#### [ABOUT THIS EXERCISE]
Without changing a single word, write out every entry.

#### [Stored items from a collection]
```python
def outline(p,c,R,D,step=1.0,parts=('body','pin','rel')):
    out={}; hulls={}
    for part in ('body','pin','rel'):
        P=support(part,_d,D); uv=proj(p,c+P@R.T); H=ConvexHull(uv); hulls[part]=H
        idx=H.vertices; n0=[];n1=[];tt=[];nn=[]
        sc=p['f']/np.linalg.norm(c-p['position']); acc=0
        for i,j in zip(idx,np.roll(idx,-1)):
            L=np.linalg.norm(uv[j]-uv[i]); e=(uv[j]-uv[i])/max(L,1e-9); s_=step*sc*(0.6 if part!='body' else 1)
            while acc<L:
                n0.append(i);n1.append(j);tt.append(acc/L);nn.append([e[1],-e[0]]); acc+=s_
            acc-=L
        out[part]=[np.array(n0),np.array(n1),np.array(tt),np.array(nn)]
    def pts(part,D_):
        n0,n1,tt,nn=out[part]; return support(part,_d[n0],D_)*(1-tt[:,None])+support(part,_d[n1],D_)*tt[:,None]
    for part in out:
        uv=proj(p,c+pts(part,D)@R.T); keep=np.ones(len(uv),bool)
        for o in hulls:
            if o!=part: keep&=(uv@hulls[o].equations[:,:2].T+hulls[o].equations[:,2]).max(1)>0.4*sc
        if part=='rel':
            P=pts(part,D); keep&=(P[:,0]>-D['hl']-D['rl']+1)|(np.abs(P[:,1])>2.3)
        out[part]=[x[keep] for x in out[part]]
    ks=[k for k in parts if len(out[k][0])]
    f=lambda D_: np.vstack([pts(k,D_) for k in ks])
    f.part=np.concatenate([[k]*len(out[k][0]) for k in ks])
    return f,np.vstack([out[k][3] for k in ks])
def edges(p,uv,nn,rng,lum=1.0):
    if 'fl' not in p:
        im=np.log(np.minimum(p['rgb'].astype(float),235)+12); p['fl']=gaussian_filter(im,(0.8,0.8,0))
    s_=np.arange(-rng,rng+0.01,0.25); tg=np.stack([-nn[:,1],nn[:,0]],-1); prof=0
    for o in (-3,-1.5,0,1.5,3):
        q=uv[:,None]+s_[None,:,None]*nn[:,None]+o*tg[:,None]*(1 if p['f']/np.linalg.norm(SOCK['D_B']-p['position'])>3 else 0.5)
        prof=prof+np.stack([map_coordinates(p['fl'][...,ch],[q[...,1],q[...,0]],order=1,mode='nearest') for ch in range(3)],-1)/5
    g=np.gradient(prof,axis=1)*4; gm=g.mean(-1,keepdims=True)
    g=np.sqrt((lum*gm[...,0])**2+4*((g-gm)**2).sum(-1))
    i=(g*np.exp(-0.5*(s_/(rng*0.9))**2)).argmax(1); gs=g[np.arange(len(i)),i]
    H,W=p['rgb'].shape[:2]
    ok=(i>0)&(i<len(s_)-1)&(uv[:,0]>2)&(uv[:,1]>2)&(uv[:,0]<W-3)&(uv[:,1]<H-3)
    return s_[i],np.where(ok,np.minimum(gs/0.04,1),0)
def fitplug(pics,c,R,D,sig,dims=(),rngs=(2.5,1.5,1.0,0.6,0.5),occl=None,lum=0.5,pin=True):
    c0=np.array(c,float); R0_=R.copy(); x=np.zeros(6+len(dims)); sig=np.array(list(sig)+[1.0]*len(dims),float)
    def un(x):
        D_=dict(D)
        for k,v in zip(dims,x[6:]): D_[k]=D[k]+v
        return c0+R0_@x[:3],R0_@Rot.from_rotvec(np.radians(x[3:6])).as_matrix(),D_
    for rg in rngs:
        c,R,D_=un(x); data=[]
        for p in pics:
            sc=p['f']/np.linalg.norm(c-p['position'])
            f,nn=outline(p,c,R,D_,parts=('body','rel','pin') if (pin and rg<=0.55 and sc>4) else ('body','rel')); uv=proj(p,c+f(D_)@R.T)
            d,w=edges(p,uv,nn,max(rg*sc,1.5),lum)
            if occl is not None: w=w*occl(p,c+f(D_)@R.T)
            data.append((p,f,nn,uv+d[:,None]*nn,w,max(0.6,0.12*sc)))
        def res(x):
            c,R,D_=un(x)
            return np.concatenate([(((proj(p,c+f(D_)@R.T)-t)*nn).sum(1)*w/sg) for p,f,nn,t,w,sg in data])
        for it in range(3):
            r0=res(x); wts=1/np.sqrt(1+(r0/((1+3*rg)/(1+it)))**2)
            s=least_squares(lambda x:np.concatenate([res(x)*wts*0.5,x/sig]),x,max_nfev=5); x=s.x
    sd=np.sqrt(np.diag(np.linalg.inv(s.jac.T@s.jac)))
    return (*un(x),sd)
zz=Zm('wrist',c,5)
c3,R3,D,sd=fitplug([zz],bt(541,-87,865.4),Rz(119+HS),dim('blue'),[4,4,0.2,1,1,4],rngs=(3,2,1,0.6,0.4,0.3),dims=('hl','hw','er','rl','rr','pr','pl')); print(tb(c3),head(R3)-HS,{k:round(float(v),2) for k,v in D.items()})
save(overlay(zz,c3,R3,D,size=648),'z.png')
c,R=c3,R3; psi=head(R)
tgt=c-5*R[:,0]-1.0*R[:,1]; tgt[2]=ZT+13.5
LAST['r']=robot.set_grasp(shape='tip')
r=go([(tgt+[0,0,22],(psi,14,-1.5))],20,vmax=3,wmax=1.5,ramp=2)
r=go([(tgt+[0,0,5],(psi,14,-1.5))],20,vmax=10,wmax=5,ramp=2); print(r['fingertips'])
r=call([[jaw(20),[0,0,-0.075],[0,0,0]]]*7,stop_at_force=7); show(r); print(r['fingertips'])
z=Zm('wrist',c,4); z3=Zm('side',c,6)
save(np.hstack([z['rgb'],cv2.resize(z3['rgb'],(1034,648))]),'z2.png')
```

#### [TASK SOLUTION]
```python
def outline(p,c,R,D,step=1.0,parts=('body','pin','rel')):
    out={}; hulls={}
    for part in ('body','pin','rel'):
        P=support(part,_d,D); uv=proj(p,c+P@R.T); H=ConvexHull(uv); hulls[part]=H
        idx=H.vertices; n0=[];n1=[];tt=[];nn=[]
        sc=p['f']/np.linalg.norm(c-p['position']); acc=0
        for i,j in zip(idx,np.roll(idx,-1)):
            L=np.linalg.norm(uv[j]-uv[i]); e=(uv[j]-uv[i])/max(L,1e-9); s_=step*sc*(0.6 if part!='body' else 1)
            while acc<L:
                n0.append(i);n1.append(j);tt.append(acc/L);nn.append([e[1],-e[0]]); acc+=s_
            acc-=L
        out[part]=[np.array(n0),np.array(n1),np.array(tt),np.array(nn)]
    def pts(part,D_):
        n0,n1,tt,nn=out[part]; return support(part,_d[n0],D_)*(1-tt[:,None])+support(part,_d[n1],D_)*tt[:,None]
    for part in out:
        uv=proj(p,c+pts(part,D)@R.T); keep=np.ones(len(uv),bool)
        for o in hulls:
            if o!=part: keep&=(uv@hulls[o].equations[:,:2].T+hulls[o].equations[:,2]).max(1)>0.4*sc
        if part=='rel':
            P=pts(part,D); keep&=(P[:,0]>-D['hl']-D['rl']+1)|(np.abs(P[:,1])>2.3)
        out[part]=[x[keep] for x in out[part]]
    ks=[k for k in parts if len(out[k][0])]
    f=lambda D_: np.vstack([pts(k,D_) for k in ks])
    f.part=np.concatenate([[k]*len(out[k][0]) for k in ks])
    return f,np.vstack([out[k][3] for k in ks])
def edges(p,uv,nn,rng,lum=1.0):
    if 'fl' not in p:
        im=np.log(np.minimum(p['rgb'].astype(float),235)+12); p['fl']=gaussian_filter(im,(0.8,0.8,0))
    s_=np.arange(-rng,rng+0.01,0.25); tg=np.stack([-nn[:,1],nn[:,0]],-1); prof=0
    for o in (-3,-1.5,0,1.5,3):
        q=uv[:,None]+s_[None,:,None]*nn[:,None]+o*tg[:,None]*(1 if p['f']/np.linalg.norm(SOCK['D_B']-p['position'])>3 else 0.5)
        prof=prof+np.stack([map_coordinates(p['fl'][...,ch],[q[...,1],q[...,0]],order=1,mode='nearest') for ch in range(3)],-1)/5
    g=np.gradient(prof,axis=1)*4; gm=g.mean(-1,keepdims=True)
    g=np.sqrt((lum*gm[...,0])**2+4*((g-gm)**2).sum(-1))
    i=(g*np.exp(-0.5*(s_/(rng*0.9))**2)).argmax(1); gs=g[np.arange(len(i)),i]
    H,W=p['rgb'].shape[:2]
    ok=(i>0)&(i<len(s_)-1)&(uv[:,0]>2)&(uv[:,1]>2)&(uv[:,0]<W-3)&(uv[:,1]<H-3)
    return s_[i],np.where(ok,np.minimum(gs/0.04,1),0)
def fitplug(pics,c,R,D,sig,dims=(),rngs=(2.5,1.5,1.0,0.6,0.5),occl=None,lum=0.5,pin=True):
    c0=np.array(c,float); R0_=R.copy(); x=np.zeros(6+len(dims)); sig=np.array(list(sig)+[1.0]*len(dims),float)
    def un(x):
        D_=dict(D)
        for k,v in zip(dims,x[6:]): D_[k]=D[k]+v
        return c0+R0_@x[:3],R0_@Rot.from_rotvec(np.radians(x[3:6])).as_matrix(),D_
    for rg in rngs:
        c,R,D_=un(x); data=[]
        for p in pics:
            sc=p['f']/np.linalg.norm(c-p['position'])
            f,nn=outline(p,c,R,D_,parts=('body','rel','pin') if (pin and rg<=0.55 and sc>4) else ('body','rel')); uv=proj(p,c+f(D_)@R.T)
            d,w=edges(p,uv,nn,max(rg*sc,1.5),lum)
            if occl is not None: w=w*occl(p,c+f(D_)@R.T)
            data.append((p,f,nn,uv+d[:,None]*nn,w,max(0.6,0.12*sc)))
        def res(x):
            c,R,D_=un(x)
            return np.concatenate([(((proj(p,c+f(D_)@R.T)-t)*nn).sum(1)*w/sg) for p,f,nn,t,w,sg in data])
        for it in range(3):
            r0=res(x); wts=1/np.sqrt(1+(r0/((1+3*rg)/(1+it)))**2)
            s=least_squares(lambda x:np.concatenate([res(x)*wts*0.5,x/sig]),x,max_nfev=5); x=s.x
    sd=np.sqrt(np.diag(np.linalg.inv(s.jac.T@s.jac)))
    return (*un(x),sd)
zz=Zm('wrist',c,5)
c3,R3,D,sd=fitplug([zz],bt(541,-87,865.4),Rz(119+HS),dim('blue'),[4,4,0.2,1,1,4],rngs=(3,2,1,0.6,0.4,0.3),dims=('hl','hw','er','rl','rr','pr','pl')); print(tb(c3),head(R3)-HS,{k:round(float(v),2) for k,v in D.items()})
save(overlay(zz,c3,R3,D,size=648),'z.png')
c,R=c3,R3; psi=head(R)
tgt=c-5*R[:,0]-1.0*R[:,1]; tgt[2]=ZT+13.5
LAST['r']=robot.set_grasp(shape='tip')
r=go([(tgt+[0,0,22],(psi,14,-1.5))],20,vmax=3,wmax=1.5,ramp=2)
r=go([(tgt+[0,0,5],(psi,14,-1.5))],20,vmax=10,wmax=5,ramp=2); print(r['fingertips'])
r=call([[jaw(20),[0,0,-0.075],[0,0,0]]]*7,stop_at_force=7); show(r); print(r['fingertips'])
z=Zm('wrist',c,4); z3=Zm('side',c,6)
save(np.hstack([z['rgb'],cv2.resize(z3['rgb'],(1034,648))]),'z2.png')
```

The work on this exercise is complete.